E’ sempre più facile per me accorgermi di quello che mi succede mentre mi dono Reiki. Normalmente si manifesta in modo leggero, morbido, ma altre volte è facilissimo percepire l’energia che passa per le mani e anche come scorre attraverso il corpo.
Le sensazioni non sono mai uguali, a volte inizia con un gran freddo, altre volte sento come se le mani non fossero le mie, e perdo la percezione della loro esatta posizione.
Mi sono accorta che queste sensazioni non sono nuove. Prima di incontrare il Reiki avevo già sentito questa energia scorrere nel corpo e nelle mani, ma non sapevo cosa fosse e lo avevo ignorato !
Trovo che non è facile questo Reiki, io sto ancora imparando e quando mi dono questa Energia scopro molte cose di me e del mio mondo interiore.
Ogni tanto ci sono anche delle occasioni dove, durante o dopo il trattamento, ho avuto sensazioni di nausea, o capogiro, e mi ricordo di una volta che ho avuto un forte mal di testa, ma dopo è passato tutto e sono stata meglio di prima.

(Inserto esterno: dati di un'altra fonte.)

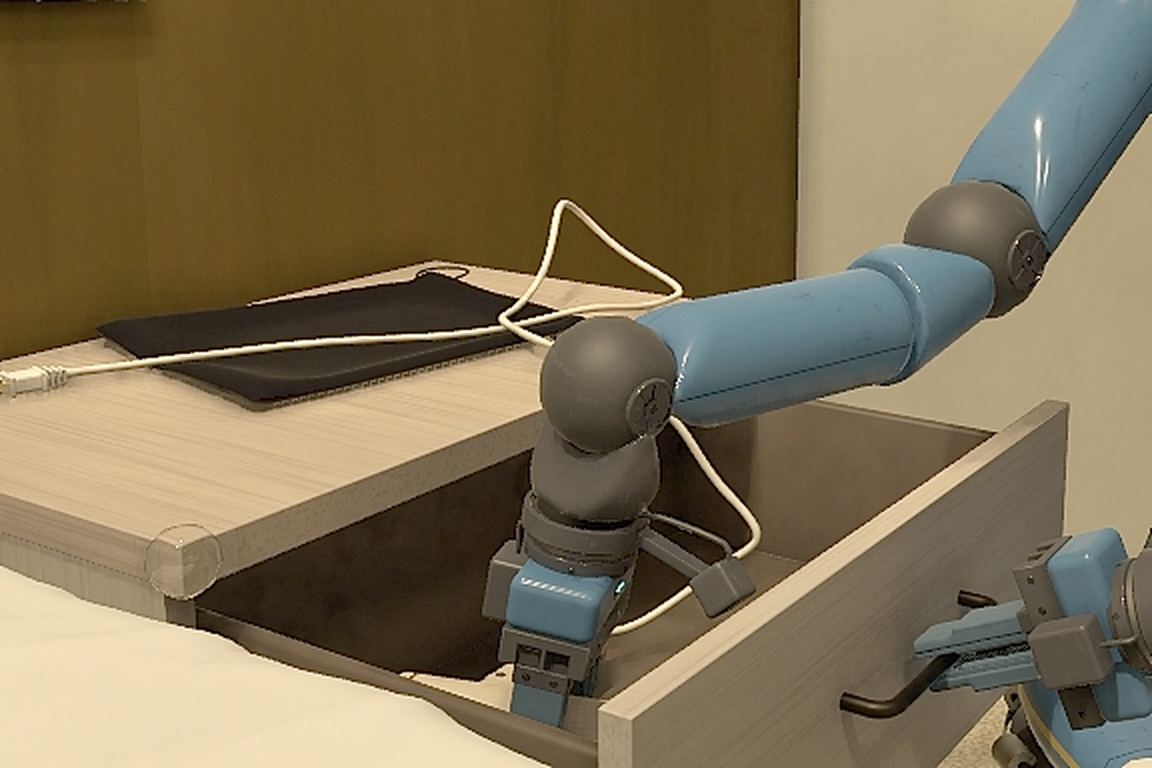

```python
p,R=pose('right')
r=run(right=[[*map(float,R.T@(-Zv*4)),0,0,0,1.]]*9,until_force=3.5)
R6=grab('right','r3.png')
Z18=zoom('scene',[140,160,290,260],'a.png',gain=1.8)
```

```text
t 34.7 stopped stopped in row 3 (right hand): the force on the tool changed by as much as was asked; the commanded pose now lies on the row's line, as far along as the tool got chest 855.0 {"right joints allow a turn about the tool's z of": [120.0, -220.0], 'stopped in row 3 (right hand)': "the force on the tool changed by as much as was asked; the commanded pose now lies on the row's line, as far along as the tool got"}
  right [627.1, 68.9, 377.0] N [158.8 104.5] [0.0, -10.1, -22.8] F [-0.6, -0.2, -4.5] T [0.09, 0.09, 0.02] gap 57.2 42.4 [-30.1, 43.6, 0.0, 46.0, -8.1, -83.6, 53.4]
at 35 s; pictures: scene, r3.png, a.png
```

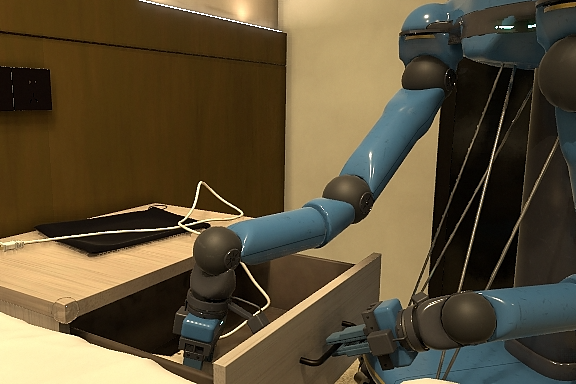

Personalmente sono contentissima di avere trovato Reiki, e so che c’è un lungo cammino di apprendimento, ma … non ho fretta!!!
Sabrina 25 /1/ 2008
Il corpo accoglie le mani… dolcemente….
Mani che a volte sono calde come fuoco,
altre volte percorse da una corrente sacra che invade tutto.
C’è un Grazia sottile… che sento in me.
Nello spazio più profondo e silenzioso di me stessa
lo sguardo affonda come un sasso lanciato in un pozzo,
il suo fragore echeggia fino alla superficie.
Ed è lì che la guarigione avviene, lo sento…
Reiki sostiene e guida questo processo magico, che nessuna parola può descrivere.
Il Dono Sacro si manifesta in tutta la sua bellezza e profondità.
Il dono più bello che ho avuto, la Grazia di riceverlo In un giorno di plenilunio….
Namastè
Clelia dicembre 2007
È passato appena un mese da quando ho avuto l’iniziazione, ma è bastato per far si che in me succedessero e cambiassero molte cose. Da quei due giorni la mia vita è accompagnata da tanta leggerezza, pace e serenità e anche da grandi silenzi interiori in cui a volte trovo la soluzione inaspettata di un problema.
Mi sento molto felice nonostante abbia ancora qualche matassa da sbrogliare.